We'll get out the machines to-day. We'll write a story--just as if we
could file it on a free cable. It will do us good. We'll tell the
story--"

"We'd have to eat it....Boylan, if I should tell this story on paper,
the Russians would burn it and me and the house in which it was
written....No. I must work better than that. Come back. I want
Dabnitz--"

Boylan drew him face about.

"You're not going to--"

"No--no. I wasn't thinking of killing him. It wouldn't do any good.
One would have to kill all the officers and save enough energy for the
Little Father at the last. No, I want him to help me--"

They found him at headquarters.

"Lieutenant Dabnitz," Peter said, his hand upon the Russian's
shoulder, speaking very quietly, "I feel like a fool doing nothing all
day long--and so much to do. I want you to take me over to that
hospital Samarc is in, and set me officially to work. Let me be
orderly, anything, to-day. I want to help, if you'll forgive me--"
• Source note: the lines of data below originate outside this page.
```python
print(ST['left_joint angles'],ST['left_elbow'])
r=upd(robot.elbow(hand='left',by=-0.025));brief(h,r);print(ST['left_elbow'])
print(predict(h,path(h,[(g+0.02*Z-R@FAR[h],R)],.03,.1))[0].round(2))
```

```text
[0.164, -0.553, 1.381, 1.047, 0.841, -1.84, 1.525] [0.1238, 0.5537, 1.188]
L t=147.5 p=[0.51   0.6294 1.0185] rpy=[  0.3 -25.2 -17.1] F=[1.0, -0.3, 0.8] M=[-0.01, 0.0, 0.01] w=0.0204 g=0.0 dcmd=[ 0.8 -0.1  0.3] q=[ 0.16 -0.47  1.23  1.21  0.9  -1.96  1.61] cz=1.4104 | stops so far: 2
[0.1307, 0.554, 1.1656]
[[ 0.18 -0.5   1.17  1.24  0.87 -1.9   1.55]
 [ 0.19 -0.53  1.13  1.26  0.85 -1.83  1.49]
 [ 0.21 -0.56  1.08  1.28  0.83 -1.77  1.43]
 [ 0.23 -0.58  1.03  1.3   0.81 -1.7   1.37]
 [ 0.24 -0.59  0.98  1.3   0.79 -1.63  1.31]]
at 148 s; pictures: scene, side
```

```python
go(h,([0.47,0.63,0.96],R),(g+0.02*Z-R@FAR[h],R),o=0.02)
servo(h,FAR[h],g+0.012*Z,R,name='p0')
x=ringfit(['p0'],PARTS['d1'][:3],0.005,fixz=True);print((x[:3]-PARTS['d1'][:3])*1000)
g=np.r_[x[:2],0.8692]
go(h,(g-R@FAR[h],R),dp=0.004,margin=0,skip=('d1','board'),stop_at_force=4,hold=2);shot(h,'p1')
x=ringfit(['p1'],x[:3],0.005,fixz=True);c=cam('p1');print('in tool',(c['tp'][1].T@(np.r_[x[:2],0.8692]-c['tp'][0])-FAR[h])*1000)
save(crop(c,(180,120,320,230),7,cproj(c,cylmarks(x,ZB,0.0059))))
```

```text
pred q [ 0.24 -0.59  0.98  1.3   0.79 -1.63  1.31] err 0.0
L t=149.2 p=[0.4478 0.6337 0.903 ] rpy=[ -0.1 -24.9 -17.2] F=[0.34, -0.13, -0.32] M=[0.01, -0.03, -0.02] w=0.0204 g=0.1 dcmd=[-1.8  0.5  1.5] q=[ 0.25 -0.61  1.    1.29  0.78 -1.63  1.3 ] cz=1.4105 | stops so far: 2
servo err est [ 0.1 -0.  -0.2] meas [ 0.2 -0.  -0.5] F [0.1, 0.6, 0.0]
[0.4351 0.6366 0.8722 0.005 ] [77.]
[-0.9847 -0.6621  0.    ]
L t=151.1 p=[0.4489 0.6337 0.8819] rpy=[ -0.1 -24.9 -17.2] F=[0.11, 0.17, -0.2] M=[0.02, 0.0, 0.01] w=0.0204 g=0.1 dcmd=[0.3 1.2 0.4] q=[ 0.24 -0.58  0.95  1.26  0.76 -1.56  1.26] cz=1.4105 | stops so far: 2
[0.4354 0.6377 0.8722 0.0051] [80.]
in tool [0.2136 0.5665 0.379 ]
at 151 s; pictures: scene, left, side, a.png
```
"Gladly, Mr. Mowbray. I'm sure they'll be very glad. Of course, they
are always short-handed in the hospitals."

"Thanks."

Boylan's heart gave a thump at the new light in Mowbray's eyes.

"I'll go along, too," he said. "I'm the daddy of them all, when it
comes to lifting."

A ragged platoon volley crashed from the court as they entered the
street. Peter's steps quickened.




Chapter 7


Of course, they did not know it in _The States'_ office, neither
the Old Man nor his managing editor, but a way had been found to
_rock_ Peter Mowbray. Indeed he would have been rocked to pieces
had he not found his work that day in Judenbach. ....When no one was
listening, he would talk to the wounded. Peter discovered that there
was a woman in him, as many a field-man has discovered. In fact he
came to believe that we are all mixed men and women, and that it is
the woman in us that suffers most. He had a suspicion that there was a
woman in Boylan, and had to smile just there. He sank into the work,
and saved himself. Samarc appeared to be asleep.